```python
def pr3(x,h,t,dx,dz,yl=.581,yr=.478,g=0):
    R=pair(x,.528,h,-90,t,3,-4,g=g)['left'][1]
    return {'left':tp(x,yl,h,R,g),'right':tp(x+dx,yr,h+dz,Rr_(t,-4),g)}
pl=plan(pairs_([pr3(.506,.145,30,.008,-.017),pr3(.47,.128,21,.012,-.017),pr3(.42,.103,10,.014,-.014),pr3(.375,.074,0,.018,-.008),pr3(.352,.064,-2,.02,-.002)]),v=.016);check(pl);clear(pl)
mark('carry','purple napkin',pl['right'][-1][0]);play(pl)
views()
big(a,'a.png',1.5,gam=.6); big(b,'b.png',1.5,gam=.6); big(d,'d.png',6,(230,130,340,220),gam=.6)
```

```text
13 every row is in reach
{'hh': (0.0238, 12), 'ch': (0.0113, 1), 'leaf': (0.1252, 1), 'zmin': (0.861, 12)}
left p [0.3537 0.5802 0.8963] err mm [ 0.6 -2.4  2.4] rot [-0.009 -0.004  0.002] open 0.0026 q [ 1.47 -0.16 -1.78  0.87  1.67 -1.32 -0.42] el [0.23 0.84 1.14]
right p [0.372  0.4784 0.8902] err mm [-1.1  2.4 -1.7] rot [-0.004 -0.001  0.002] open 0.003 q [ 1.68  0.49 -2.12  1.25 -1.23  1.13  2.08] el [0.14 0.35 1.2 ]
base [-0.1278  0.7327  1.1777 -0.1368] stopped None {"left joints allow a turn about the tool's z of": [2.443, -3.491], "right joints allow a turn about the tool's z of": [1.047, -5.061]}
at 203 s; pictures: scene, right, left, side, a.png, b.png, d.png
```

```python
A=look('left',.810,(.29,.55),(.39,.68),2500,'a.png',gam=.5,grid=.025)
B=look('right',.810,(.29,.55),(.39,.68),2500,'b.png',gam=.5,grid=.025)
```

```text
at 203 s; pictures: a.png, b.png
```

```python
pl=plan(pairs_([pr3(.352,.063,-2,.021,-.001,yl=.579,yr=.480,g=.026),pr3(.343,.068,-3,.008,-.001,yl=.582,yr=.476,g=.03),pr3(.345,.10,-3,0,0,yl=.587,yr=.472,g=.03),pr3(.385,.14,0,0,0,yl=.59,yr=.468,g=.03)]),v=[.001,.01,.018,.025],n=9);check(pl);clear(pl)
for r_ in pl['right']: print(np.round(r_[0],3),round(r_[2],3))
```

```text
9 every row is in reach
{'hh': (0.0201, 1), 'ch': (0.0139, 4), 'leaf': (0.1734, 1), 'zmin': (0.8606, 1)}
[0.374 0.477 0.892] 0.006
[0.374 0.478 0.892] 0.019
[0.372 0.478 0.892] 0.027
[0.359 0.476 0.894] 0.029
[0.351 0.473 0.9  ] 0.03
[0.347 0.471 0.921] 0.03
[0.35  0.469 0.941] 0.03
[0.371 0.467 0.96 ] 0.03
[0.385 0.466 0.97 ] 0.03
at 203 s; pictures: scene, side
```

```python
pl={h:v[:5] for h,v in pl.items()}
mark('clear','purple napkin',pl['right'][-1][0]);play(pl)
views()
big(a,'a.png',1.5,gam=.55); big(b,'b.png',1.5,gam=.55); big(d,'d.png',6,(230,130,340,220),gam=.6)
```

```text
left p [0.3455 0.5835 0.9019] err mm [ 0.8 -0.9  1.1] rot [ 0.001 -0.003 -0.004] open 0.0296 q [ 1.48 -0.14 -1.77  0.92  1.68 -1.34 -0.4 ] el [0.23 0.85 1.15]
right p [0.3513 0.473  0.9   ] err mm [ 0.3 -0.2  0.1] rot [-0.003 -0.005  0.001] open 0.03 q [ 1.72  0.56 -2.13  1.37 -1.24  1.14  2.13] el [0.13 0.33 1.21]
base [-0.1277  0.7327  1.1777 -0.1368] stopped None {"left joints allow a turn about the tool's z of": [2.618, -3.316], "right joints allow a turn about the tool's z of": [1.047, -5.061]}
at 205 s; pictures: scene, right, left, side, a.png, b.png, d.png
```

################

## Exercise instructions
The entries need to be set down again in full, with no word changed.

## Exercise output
```python
def pr3(x,h,t,dx,dz,yl=.581,yr=.478,g=0):
    R=pair(x,.528,h,-90,t,3,-4,g=g)['left'][1]
    return {'left':tp(x,yl,h,R,g),'right':tp(x+dx,yr,h+dz,Rr_(t,-4),g)}
pl=plan(pairs_([pr3(.506,.145,30,.008,-.017),pr3(.47,.128,21,.012,-.017),pr3(.42,.103,10,.014,-.014),pr3(.375,.074,0,.018,-.008),pr3(.352,.064,-2,.02,-.002)]),v=.016);check(pl);clear(pl)
mark('carry','purple napkin',pl['right'][-1][0]);play(pl)
views()
big(a,'a.png',1.5,gam=.6); big(b,'b.png',1.5,gam=.6); big(d,'d.png',6,(230,130,340,220),gam=.6)
```

```text
13 every row is in reach
{'hh': (0.0238, 12), 'ch': (0.0113, 1), 'leaf': (0.1252, 1), 'zmin': (0.861, 12)}
left p [0.3537 0.5802 0.8963] err mm [ 0.6 -2.4  2.4] rot [-0.009 -0.004  0.002] open 0.0026 q [ 1.47 -0.16 -1.78  0.87  1.67 -1.32 -0.42] el [0.23 0.84 1.14]
right p [0.372  0.4784 0.8902] err mm [-1.1  2.4 -1.7] rot [-0.004 -0.001  0.002] open 0.003 q [ 1.68  0.49 -2.12  1.25 -1.23  1.13  2.08] el [0.14 0.35 1.2 ]
base [-0.1278  0.7327  1.1777 -0.1368] stopped None {"left joints allow a turn about the tool's z of": [2.443, -3.491], "right joints allow a turn about the tool's z of": [1.047, -5.061]}
at 203 s; pictures: scene, right, left, side, a.png, b.png, d.png
```

```python
A=look('left',.810,(.29,.55),(.39,.68),2500,'a.png',gam=.5,grid=.025)
B=look('right',.810,(.29,.55),(.39,.68),2500,'b.png',gam=.5,grid=.025)
```

```text
at 203 s; pictures: a.png, b.png
```

```python
pl=plan(pairs_([pr3(.352,.063,-2,.021,-.001,yl=.579,yr=.480,g=.026),pr3(.343,.068,-3,.008,-.001,yl=.582,yr=.476,g=.03),pr3(.345,.10,-3,0,0,yl=.587,yr=.472,g=.03),pr3(.385,.14,0,0,0,yl=.59,yr=.468,g=.03)]),v=[.001,.01,.018,.025],n=9);check(pl);clear(pl)
for r_ in pl['right']: print(np.round(r_[0],3),round(r_[2],3))
```

```text
9 every row is in reach
{'hh': (0.0201, 1), 'ch': (0.0139, 4), 'leaf': (0.1734, 1), 'zmin': (0.8606, 1)}
[0.374 0.477 0.892] 0.006
[0.374 0.478 0.892] 0.019
[0.372 0.478 0.892] 0.027
[0.359 0.476 0.894] 0.029
[0.351 0.473 0.9  ] 0.03
[0.347 0.471 0.921] 0.03
[0.35  0.469 0.941] 0.03
[0.371 0.467 0.96 ] 0.03
[0.385 0.466 0.97 ] 0.03
at 203 s; pictures: scene, side
```

```python
pl={h:v[:5] for h,v in pl.items()}
mark('clear','purple napkin',pl['right'][-1][0]);play(pl)
views()
big(a,'a.png',1.5,gam=.55); big(b,'b.png',1.5,gam=.55); big(d,'d.png',6,(230,130,340,220),gam=.6)
```

```text
left p [0.3455 0.5835 0.9019] err mm [ 0.8 -0.9  1.1] rot [ 0.001 -0.003 -0.004] open 0.0296 q [ 1.48 -0.14 -1.77  0.92  1.68 -1.34 -0.4 ] el [0.23 0.85 1.15]
right p [0.3513 0.473  0.9   ] err mm [ 0.3 -0.2  0.1] rot [-0.003 -0.005  0.001] open 0.03 q [ 1.72  0.56 -2.13  1.37 -1.24  1.14  2.13] el [0.13 0.33 1.21]
base [-0.1277  0.7327  1.1777 -0.1368] stopped None {"left joints allow a turn about the tool's z of": [2.618, -3.316], "right joints allow a turn about the tool's z of": [1.047, -5.061]}
at 205 s; pictures: scene, right, left, side, a.png, b.png, d.png
```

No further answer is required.